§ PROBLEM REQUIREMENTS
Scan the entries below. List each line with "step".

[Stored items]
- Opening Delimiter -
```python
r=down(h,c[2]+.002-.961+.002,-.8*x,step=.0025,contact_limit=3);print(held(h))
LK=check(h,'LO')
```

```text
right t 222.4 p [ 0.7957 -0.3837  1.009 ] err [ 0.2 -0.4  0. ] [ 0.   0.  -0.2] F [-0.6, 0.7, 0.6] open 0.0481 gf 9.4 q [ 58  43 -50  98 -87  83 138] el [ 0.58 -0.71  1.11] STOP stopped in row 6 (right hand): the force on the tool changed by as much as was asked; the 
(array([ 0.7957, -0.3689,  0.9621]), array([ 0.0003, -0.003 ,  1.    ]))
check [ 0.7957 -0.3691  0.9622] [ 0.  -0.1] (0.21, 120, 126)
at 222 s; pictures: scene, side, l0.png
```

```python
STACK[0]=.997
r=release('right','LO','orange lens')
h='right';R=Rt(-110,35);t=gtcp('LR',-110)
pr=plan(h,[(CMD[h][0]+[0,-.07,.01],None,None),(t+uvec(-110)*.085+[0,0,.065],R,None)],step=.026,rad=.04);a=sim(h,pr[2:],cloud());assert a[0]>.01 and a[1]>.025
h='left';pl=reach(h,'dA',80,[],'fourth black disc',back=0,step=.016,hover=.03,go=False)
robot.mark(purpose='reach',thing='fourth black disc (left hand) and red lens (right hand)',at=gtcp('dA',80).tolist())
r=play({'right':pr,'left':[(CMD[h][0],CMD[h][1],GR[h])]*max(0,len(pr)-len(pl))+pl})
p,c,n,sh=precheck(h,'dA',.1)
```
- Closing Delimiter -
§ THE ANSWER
r=down(h,c[2]+.002-.961+.002,-.8*x,step=.0025,contact_limit=3);print(held(h))
pr=plan(h,[(CMD[h][0]+[0,-.07,.01],None,None),(t+uvec(-110)*.085+[0,0,.065],R,None)],step=.026,rad=.04);a=sim(h,pr[2:],cloud());assert a[0]>.01 and a[1]>.025
h='left';pl=reach(h,'dA',80,[],'fourth black disc',back=0,step=.016,hover=.03,go=False)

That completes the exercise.